Afin de réduire les émissions, nous pouvons, selon la logique du marché, influencer soit leur prix, soit leur quantité. Une taxe carbone fixe un prix pour chaque tonne de carbone émise. En revanche, un système de plafonnement et d’échange (cap-and-trade en anglais) limite la quantité totale d’émissions et les entreprises peuvent acheter et vendre des droits d’émission.

En Europe, les États membres ont choisi de créer un marché de quotas pour réglementer le carbone. Le système d’échange de quotas d’émission (SEQE) est né en 2003 avec la Directive 2003/87/CE et couvre environ 40 % des émissions produites dans l’UE. D’après Ellerman & Buchner (2007), l’échange de quotas d’émission est à la base une solution introduite par les États-Unis dans les négociations autour du protocole de Kyoto en 1997 [1].

À l’origine, ce système s’applique aux stations énergétiques et à un large éventail de secteurs industriels grands consommateurs d’énergie.
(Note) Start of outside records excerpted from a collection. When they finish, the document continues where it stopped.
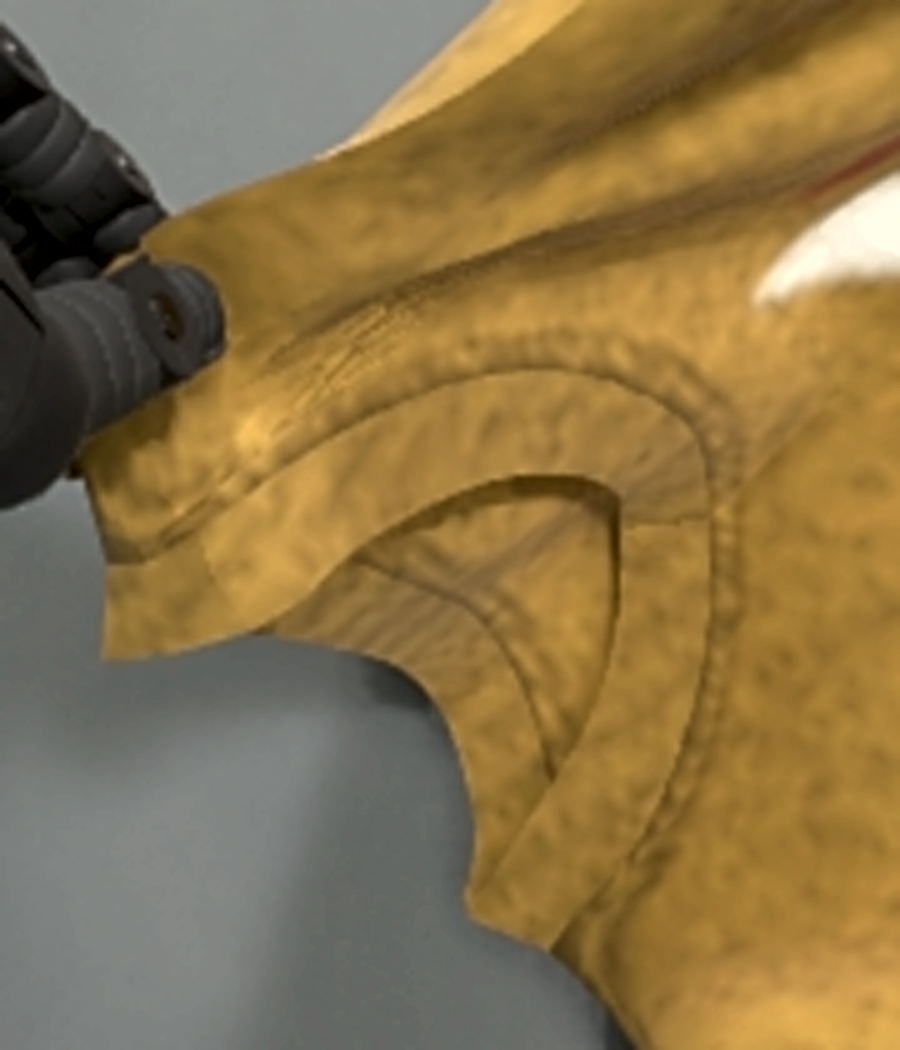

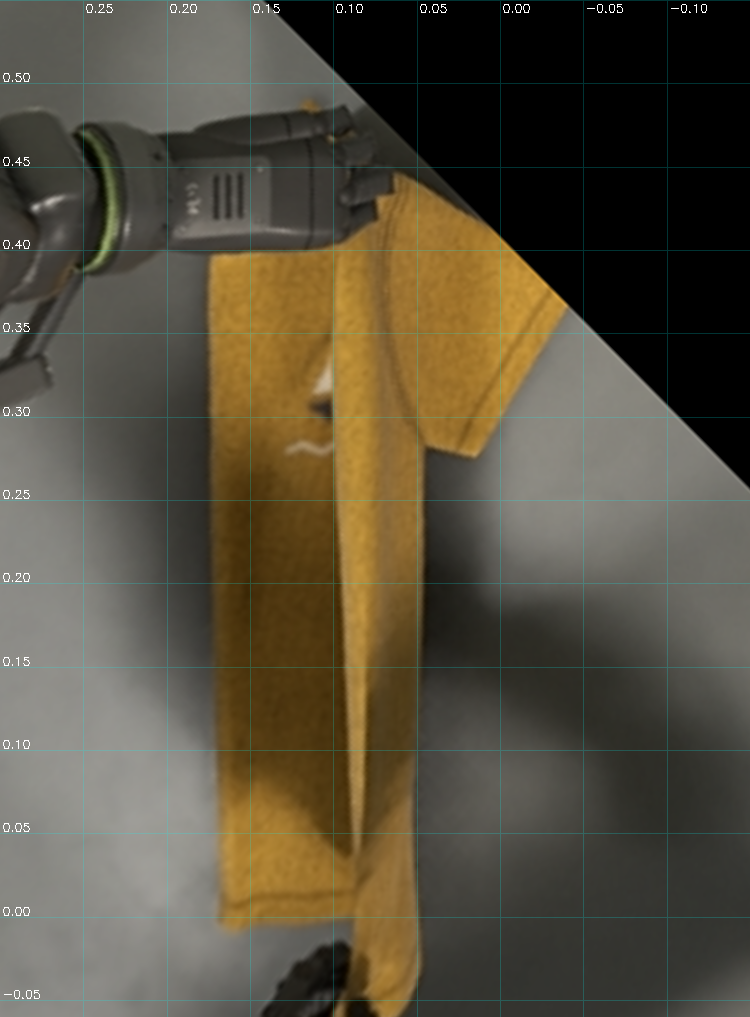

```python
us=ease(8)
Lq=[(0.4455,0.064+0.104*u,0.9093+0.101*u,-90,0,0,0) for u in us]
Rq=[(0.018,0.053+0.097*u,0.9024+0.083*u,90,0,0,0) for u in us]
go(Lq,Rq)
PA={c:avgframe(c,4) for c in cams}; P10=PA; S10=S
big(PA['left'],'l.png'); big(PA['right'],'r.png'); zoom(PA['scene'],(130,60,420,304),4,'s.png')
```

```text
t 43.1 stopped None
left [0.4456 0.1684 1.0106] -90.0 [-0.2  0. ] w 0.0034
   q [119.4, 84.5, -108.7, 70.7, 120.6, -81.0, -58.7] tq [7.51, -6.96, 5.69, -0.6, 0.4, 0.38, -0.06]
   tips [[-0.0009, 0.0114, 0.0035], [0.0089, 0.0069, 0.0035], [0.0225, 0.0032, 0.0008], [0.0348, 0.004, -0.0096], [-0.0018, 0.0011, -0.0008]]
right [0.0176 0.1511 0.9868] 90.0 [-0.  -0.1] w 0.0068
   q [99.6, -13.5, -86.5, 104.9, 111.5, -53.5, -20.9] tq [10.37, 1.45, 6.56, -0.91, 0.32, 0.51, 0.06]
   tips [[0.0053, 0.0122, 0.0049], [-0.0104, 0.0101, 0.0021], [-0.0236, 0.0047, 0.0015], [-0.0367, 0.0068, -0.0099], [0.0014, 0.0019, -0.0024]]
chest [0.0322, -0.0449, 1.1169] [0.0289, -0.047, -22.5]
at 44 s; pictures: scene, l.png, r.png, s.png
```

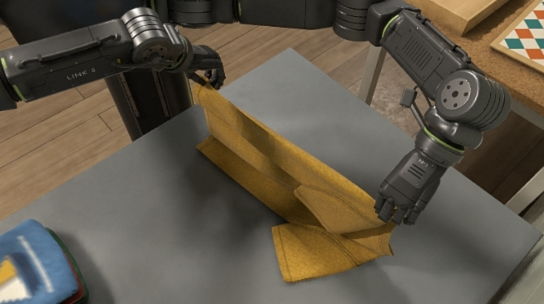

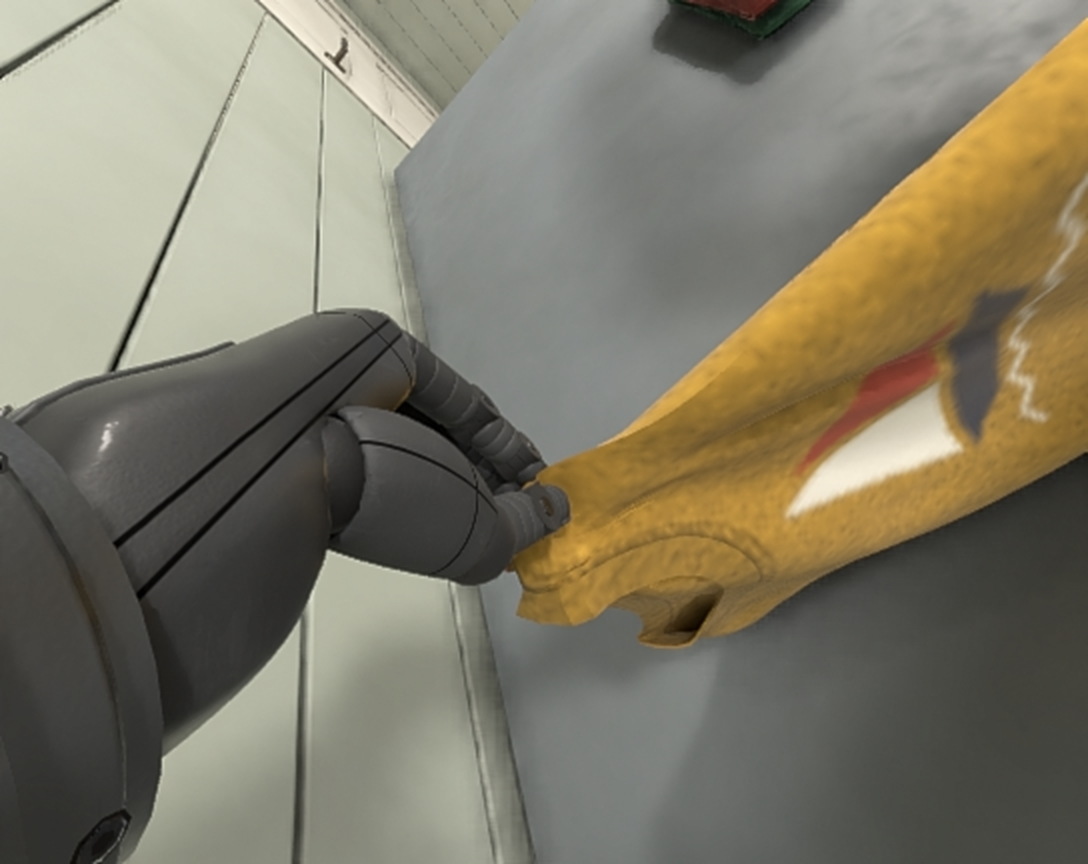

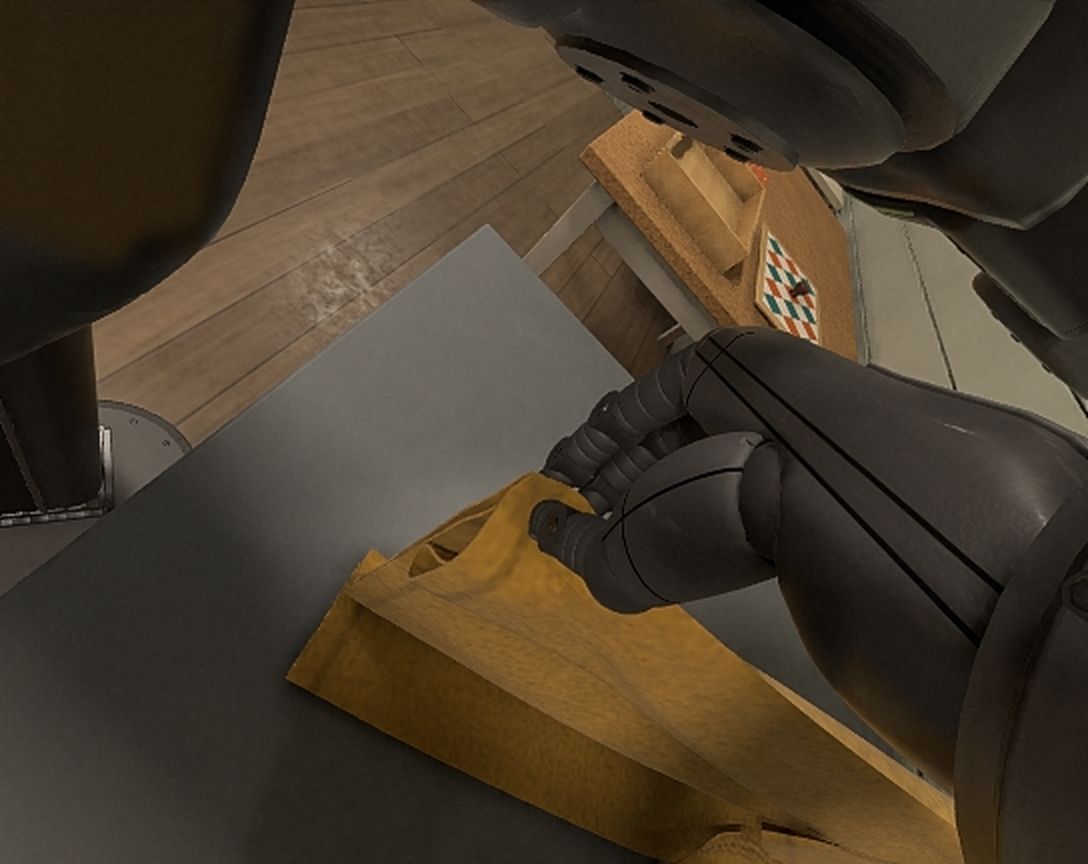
A partir de 2005, les exploitants de toutes les activités couvertes par la législation doivent restituer chaque année un nombre de quotas d’émission approprié pour couvrir leurs émissions de gaz à effet de serre (GES) [2] de l’année précédente. La quantité de quotas délivrés au sein de l’UE est réduite progressivement chaque année pour correspondre aux objectifs de réduction des émissions de l’UE. Le SEQE a évolué depuis 2003, avec une diminution plus rapide des quotas et une extension de sa portée par exemple dans le transport aérien et maritime international. Des ajustements ont été faits pour prévenir les « fuites de carbone », c’est-à-dire le déplacement des émissions vers des régions avec des régulations moins strictes, notamment par la distribution de quotas gratuits et la mise en place du Mécanisme d’ajustement carbone aux frontières [3].

A sa création, le SEQE est devenu le plus grand marché du carbone au niveau mondial ; il l’est resté depuis. En plus, il demeure la pierre angulaire de la stratégie européenne de réduction des émissions.
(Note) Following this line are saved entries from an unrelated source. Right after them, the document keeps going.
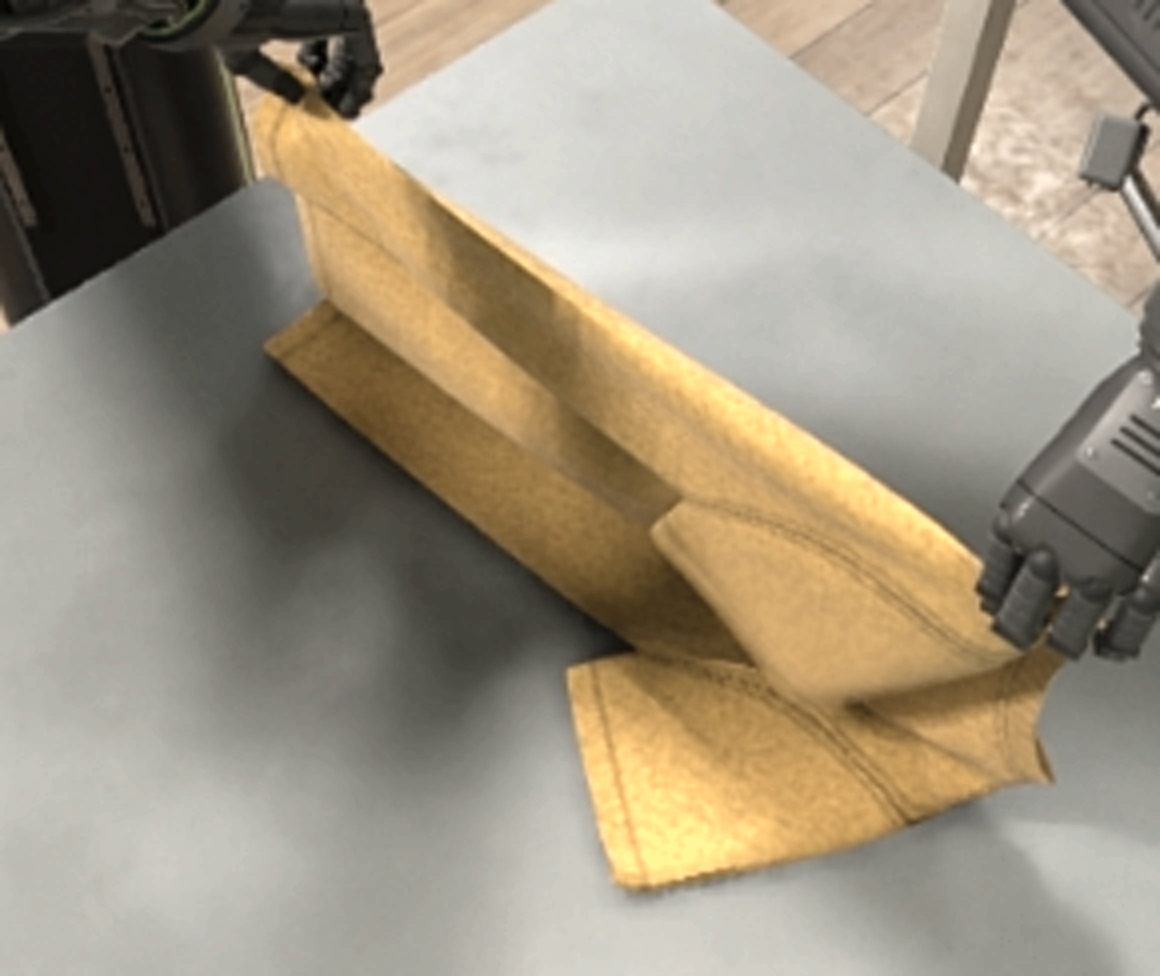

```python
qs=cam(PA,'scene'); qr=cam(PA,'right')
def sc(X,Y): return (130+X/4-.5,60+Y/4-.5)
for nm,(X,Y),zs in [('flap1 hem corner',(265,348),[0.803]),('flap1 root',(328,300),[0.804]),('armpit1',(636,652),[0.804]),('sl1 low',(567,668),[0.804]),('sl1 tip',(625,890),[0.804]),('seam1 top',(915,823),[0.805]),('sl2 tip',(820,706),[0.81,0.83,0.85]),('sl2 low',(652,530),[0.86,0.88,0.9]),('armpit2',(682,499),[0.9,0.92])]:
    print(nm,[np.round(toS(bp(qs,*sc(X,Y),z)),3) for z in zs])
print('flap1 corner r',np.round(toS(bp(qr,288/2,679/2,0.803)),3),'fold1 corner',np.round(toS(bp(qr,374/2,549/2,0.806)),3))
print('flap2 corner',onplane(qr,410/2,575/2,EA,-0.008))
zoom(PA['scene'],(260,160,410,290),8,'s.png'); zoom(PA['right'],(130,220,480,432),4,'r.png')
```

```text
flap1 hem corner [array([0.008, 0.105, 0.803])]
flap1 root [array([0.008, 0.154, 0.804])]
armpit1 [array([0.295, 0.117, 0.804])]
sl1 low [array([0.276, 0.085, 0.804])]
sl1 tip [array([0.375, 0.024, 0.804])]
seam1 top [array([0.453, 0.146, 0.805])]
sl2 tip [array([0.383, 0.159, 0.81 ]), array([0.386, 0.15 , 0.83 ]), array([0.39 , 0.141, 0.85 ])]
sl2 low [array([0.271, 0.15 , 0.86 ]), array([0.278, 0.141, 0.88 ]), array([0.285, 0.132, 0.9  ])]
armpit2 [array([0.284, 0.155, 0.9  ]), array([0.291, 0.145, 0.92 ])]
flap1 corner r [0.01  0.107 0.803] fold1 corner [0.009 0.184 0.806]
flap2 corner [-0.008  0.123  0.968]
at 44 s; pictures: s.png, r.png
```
Paris vaut bien une réglementation : le règlement sur la répartition de l’effort (RRE)

Jusqu’à l’accord de Paris en 2015, le SEQE reste quasiment le seul outil de l’arsenal européen permettant la réduction des émissions, mais il ne couvre qu’une minorité des émissions. L’Accord propose un plan d’action plus ambitieux visant à limiter le réchauffement climatique. Les gouvernements conviennent de maintenir l’augmentation de la température moyenne mondiale bien en dessous de 2 °C par rapport aux niveaux préindustriels et de poursuivre les efforts pour la limiter à 1,5 °C.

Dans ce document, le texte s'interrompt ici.